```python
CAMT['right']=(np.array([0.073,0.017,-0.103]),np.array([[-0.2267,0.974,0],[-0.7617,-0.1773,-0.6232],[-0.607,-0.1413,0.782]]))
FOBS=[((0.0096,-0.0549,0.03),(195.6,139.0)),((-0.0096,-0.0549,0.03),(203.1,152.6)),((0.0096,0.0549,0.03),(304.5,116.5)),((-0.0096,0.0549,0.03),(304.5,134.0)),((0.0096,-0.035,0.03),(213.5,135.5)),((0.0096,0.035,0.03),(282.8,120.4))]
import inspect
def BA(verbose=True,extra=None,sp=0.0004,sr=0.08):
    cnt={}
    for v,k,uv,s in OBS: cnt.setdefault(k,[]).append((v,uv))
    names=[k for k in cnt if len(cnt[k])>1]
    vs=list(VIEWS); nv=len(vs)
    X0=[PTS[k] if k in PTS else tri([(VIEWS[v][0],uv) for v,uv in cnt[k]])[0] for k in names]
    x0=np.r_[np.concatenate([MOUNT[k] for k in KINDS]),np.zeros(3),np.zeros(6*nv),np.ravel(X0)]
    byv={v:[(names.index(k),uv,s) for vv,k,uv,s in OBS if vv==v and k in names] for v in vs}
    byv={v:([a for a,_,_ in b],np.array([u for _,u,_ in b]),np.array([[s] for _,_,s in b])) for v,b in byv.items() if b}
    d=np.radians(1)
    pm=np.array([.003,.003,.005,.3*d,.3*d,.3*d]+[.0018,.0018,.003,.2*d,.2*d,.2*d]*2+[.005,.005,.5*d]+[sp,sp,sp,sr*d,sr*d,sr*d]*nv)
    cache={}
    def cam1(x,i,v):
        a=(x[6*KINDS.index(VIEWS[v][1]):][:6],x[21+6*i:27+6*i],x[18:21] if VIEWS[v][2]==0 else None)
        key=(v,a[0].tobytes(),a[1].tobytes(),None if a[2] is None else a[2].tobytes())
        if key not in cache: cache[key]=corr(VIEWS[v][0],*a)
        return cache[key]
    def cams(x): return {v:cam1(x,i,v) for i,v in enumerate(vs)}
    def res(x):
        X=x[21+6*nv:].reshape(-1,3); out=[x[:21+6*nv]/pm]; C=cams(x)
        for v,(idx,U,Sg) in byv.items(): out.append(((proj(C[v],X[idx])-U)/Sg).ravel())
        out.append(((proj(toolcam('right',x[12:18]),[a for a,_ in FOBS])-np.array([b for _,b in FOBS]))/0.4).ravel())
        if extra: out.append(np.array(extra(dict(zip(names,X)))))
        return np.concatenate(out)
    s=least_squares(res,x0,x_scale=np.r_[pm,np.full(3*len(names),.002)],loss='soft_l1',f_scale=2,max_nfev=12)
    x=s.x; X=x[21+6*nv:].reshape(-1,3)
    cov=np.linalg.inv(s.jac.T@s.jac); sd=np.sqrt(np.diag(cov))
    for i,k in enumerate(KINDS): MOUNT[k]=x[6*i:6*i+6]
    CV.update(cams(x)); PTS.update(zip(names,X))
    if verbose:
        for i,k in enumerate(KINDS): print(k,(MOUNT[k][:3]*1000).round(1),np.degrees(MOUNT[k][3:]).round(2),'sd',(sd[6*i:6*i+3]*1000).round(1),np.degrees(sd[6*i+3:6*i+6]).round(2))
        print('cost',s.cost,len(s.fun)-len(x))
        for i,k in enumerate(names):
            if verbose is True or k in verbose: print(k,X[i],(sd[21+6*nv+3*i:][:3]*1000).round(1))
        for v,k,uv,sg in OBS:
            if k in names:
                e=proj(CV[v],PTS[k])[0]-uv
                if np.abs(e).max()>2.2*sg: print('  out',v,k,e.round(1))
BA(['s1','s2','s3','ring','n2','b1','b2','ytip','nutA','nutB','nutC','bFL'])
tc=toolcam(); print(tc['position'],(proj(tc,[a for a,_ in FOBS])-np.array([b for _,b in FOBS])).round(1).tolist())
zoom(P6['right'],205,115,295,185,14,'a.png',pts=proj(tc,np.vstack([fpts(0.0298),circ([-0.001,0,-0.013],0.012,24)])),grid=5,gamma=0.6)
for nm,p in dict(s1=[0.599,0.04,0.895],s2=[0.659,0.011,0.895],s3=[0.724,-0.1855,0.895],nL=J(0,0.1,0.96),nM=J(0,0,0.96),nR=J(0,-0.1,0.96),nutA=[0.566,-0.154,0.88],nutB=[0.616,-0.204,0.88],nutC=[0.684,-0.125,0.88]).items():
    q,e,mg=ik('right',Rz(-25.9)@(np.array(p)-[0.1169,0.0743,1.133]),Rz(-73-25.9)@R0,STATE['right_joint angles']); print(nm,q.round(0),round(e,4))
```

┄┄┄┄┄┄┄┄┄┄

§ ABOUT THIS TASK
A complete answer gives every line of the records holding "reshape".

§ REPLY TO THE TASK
        X=x[21+6*nv:].reshape(-1,3); out=[x[:21+6*nv]/pm]; C=cams(x)
    x=s.x; X=x[21+6*nv:].reshape(-1,3)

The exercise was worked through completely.